Scientists predict hailstorms with facial recognition technology

  • As facial recognition technology becomes more popular on smartphones in attempts to eradicate passwords, U.S. scientists have found a way to use this same AI tech to predict hailstorms and their severity.

    A new study published to Monthly Weather Review details how scientists have trained a deep learning model to recognise features of individual storms that lead to the formation of hail and how large the hailstones will be.

    The learning model is known as a convolutional neural network and the research comes from the U.S. National Center for Atmospheric Research (NCAR). This technology takes into account a storm’s entire structure, which has previously been difficult to do with existing weather forecasting techniques.

    There is a multitude of factors which contribute to the formation of hail. For example, the air needs to be humid when close to the surface, but dry higher up. The freezing levels within the clouds needs to be closer to the ground and strong updrafts that keep the hail aloft to grow large are also essential. Even when these conditions are met, the size of hailstones can vary dramatically.

    The team of scientists, led by David John Gagne, input simulated images of storms, combined with information relating to temperature, pressure, wind speed and direction, coupled with simulations of the kind of hail produced by a combination of these factors. This then trained the AI to identify storm features which correlated with the hail and what size it would be.

    The findings identified that storms with a lower-than-average pressure near the surface of the land were more likely to produce severe hail when coupled with higher-than-average pressure near the top of the storm.

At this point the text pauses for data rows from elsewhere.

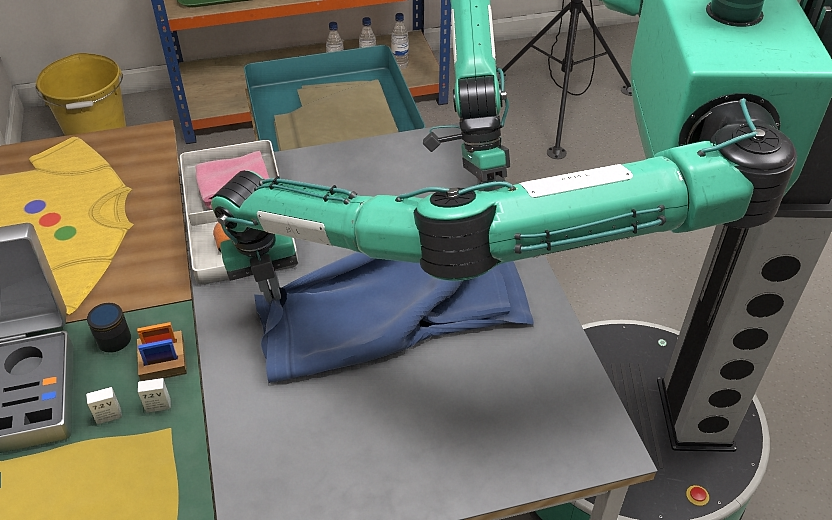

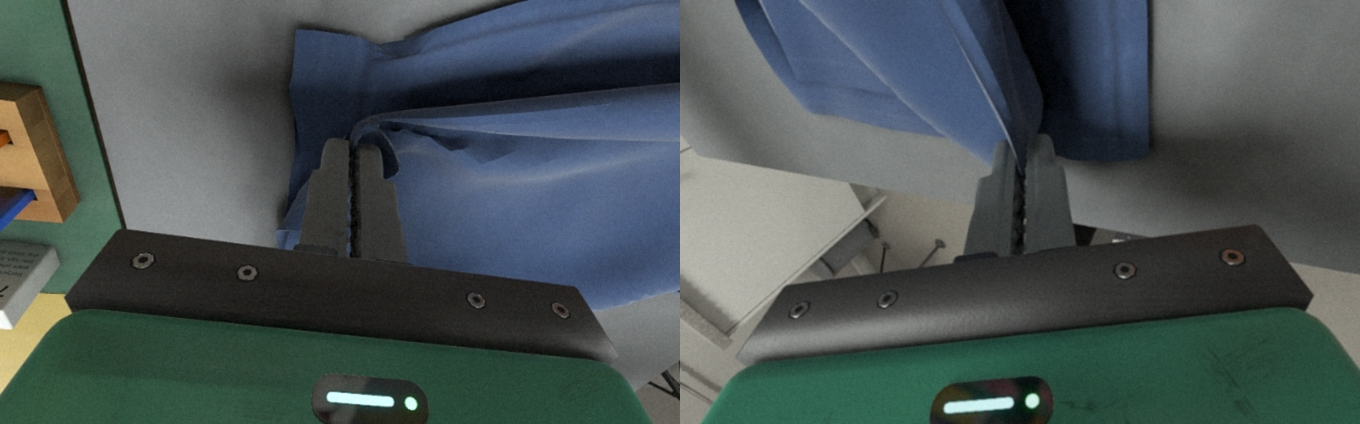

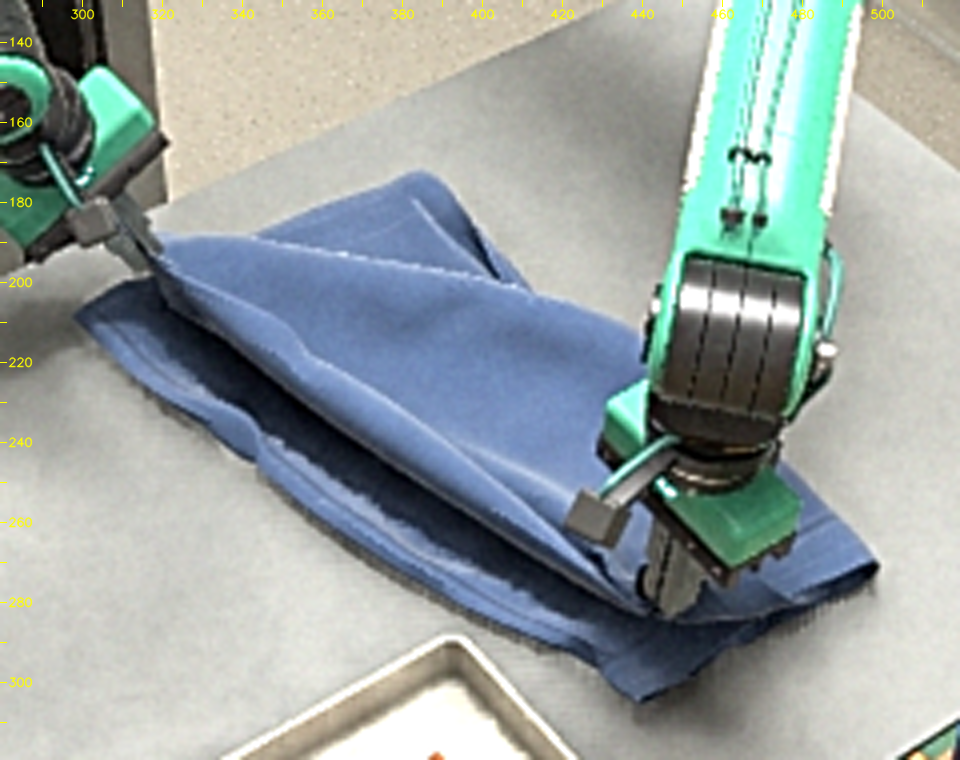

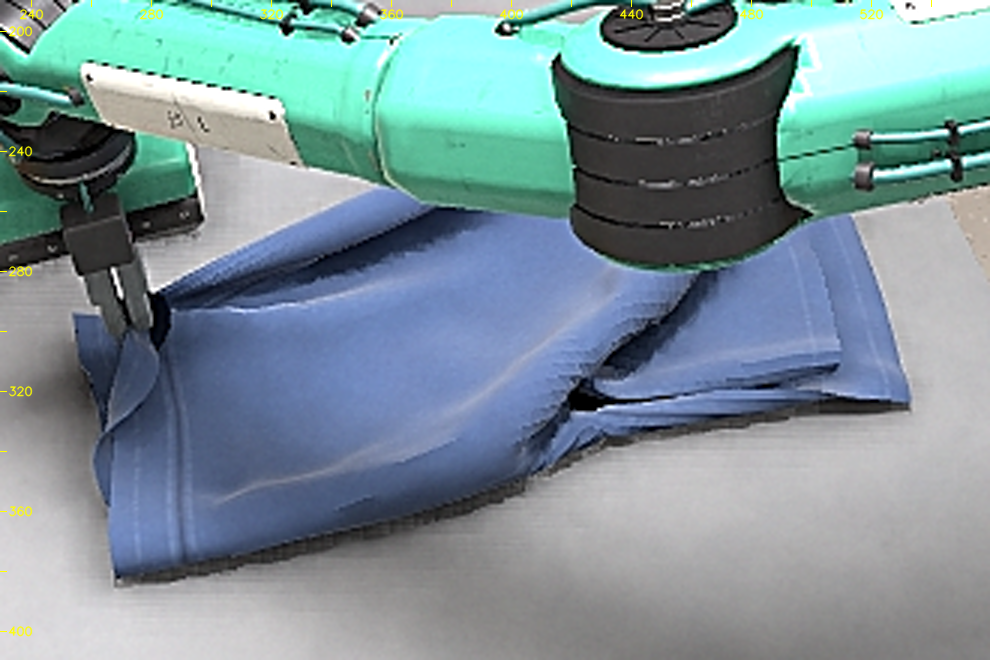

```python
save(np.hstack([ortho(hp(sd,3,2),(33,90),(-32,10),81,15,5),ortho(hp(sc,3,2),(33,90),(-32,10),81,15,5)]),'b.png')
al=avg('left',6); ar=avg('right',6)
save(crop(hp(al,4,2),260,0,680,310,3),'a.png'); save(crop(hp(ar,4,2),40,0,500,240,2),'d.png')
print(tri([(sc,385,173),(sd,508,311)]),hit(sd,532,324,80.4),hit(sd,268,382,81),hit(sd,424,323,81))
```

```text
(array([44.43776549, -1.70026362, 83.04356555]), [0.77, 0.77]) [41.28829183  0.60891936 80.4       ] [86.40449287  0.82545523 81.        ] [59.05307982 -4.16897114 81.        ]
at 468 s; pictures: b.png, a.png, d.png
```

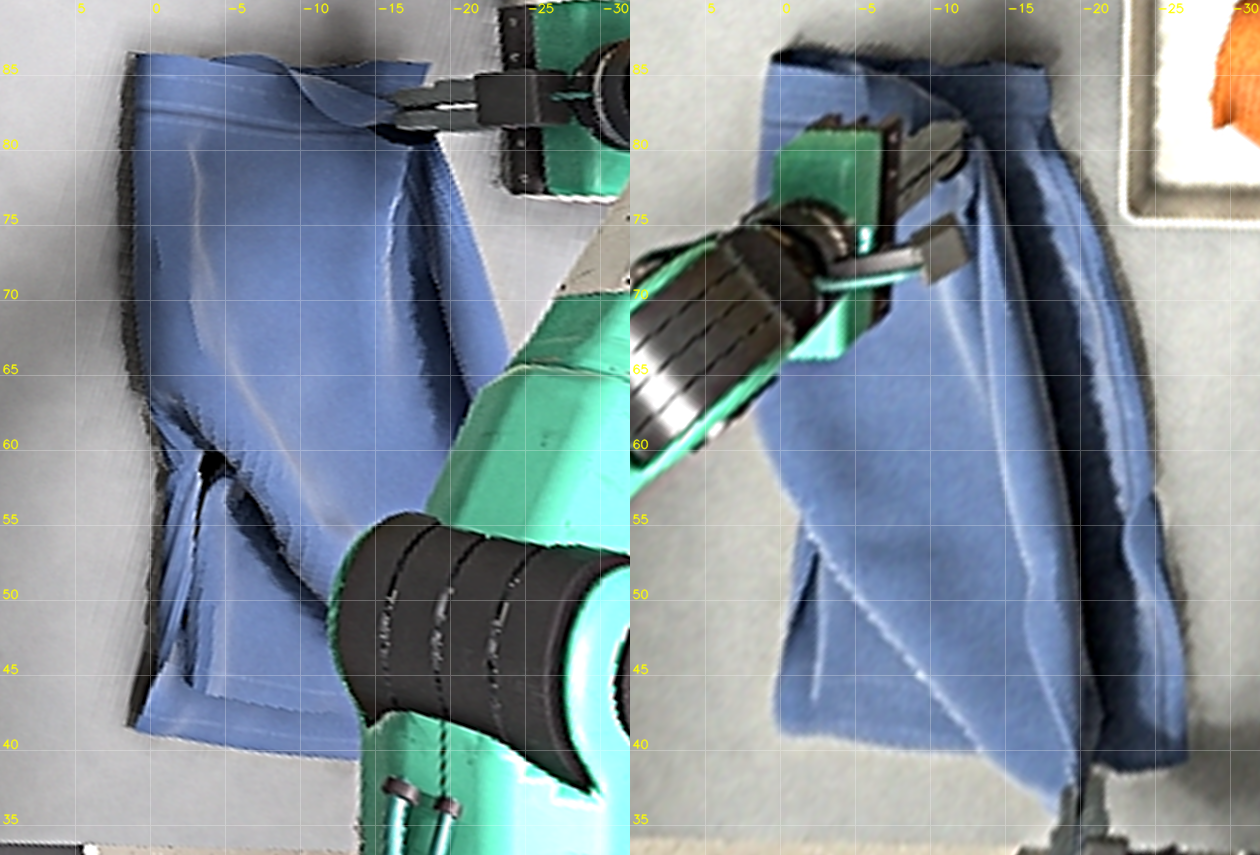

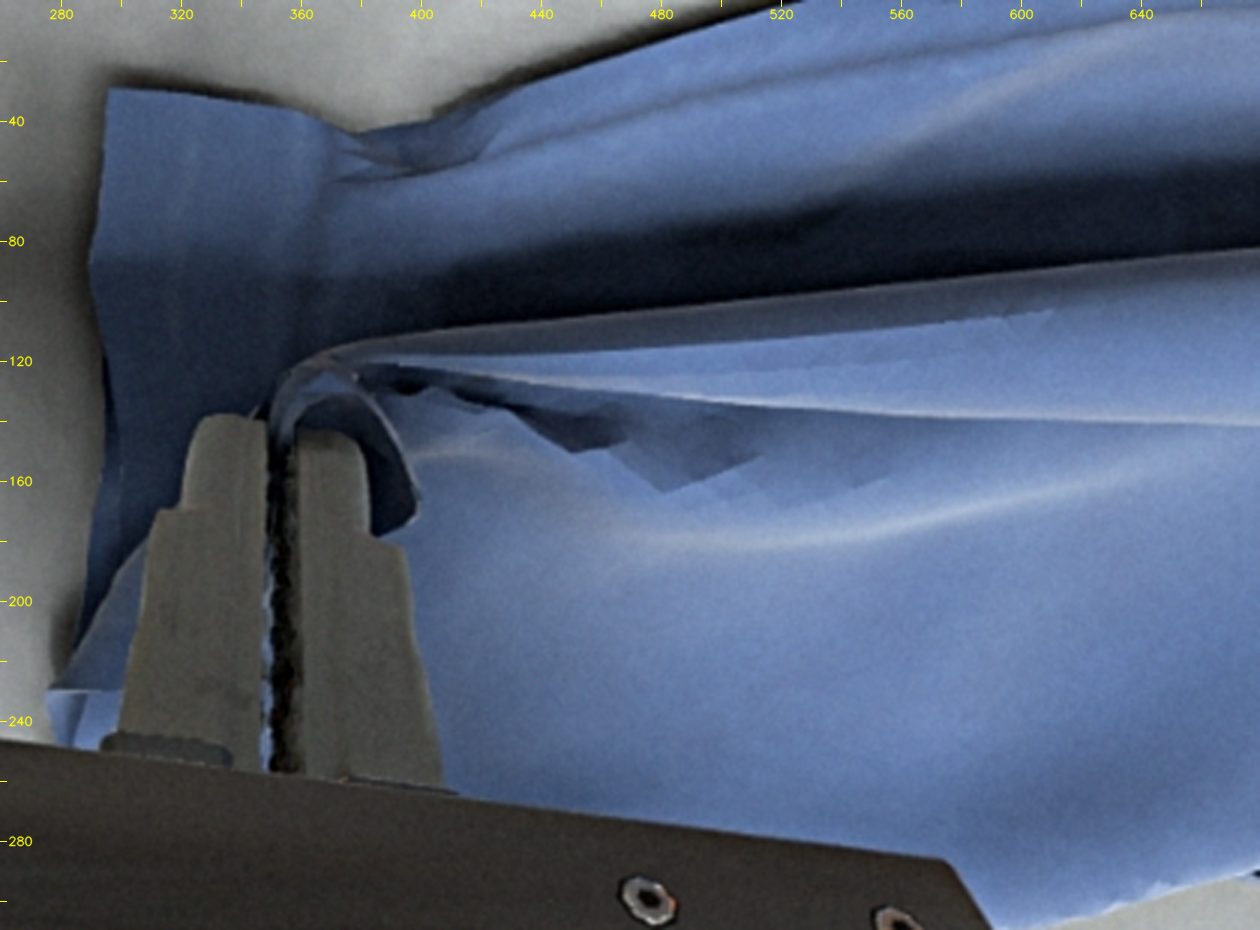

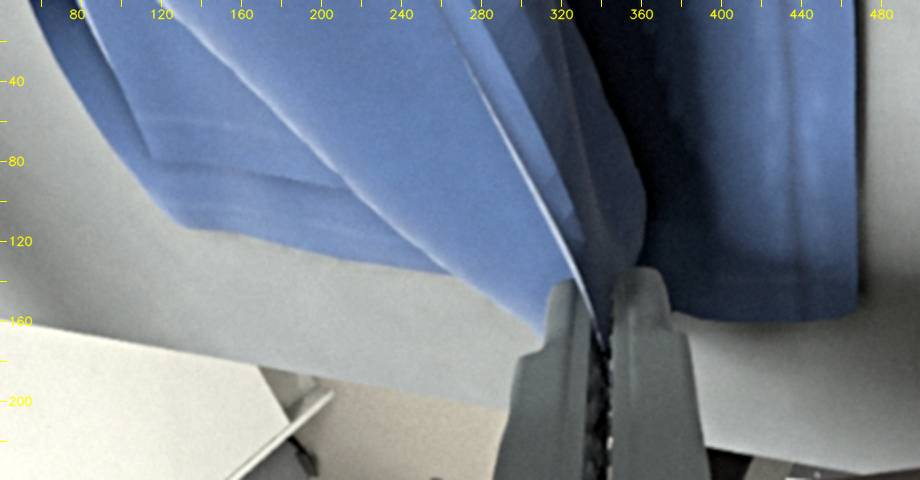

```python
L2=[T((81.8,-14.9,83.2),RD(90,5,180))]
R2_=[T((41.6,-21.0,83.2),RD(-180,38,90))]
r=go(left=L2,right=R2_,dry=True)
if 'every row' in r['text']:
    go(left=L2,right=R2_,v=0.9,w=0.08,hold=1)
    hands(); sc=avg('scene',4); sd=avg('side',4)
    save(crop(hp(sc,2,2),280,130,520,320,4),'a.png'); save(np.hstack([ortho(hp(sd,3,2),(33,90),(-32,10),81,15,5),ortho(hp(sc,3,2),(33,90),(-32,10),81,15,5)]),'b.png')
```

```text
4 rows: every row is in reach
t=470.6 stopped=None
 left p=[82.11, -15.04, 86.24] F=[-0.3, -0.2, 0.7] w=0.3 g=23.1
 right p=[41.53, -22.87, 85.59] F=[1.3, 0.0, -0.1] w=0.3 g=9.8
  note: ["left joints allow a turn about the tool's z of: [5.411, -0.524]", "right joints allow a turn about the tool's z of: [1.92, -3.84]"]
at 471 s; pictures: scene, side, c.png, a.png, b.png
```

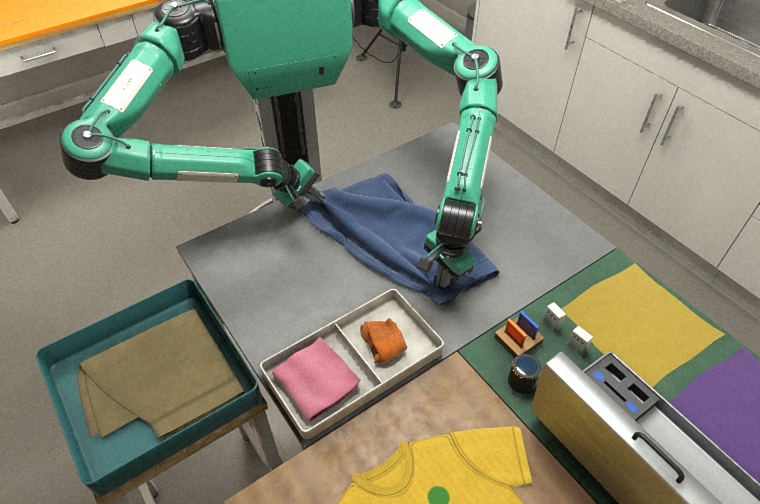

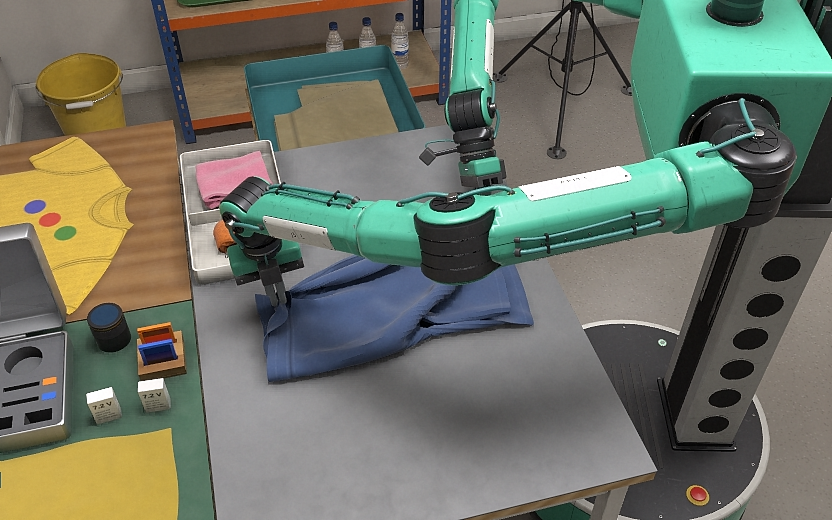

    Storms with more of a circular shape, and storms with winds blowing from the southeast close to the land surface and from the west at the top were also more likely to produce hail.

    This AI technology is able to ingest large amounts of data, search for patterns and teach itself which storm features are crucial to accurately predict hail, as well as how much damage said hail can cause. It differs from the existing weather technology which is limited as it cannot distinguish the broader form and structure of the storm.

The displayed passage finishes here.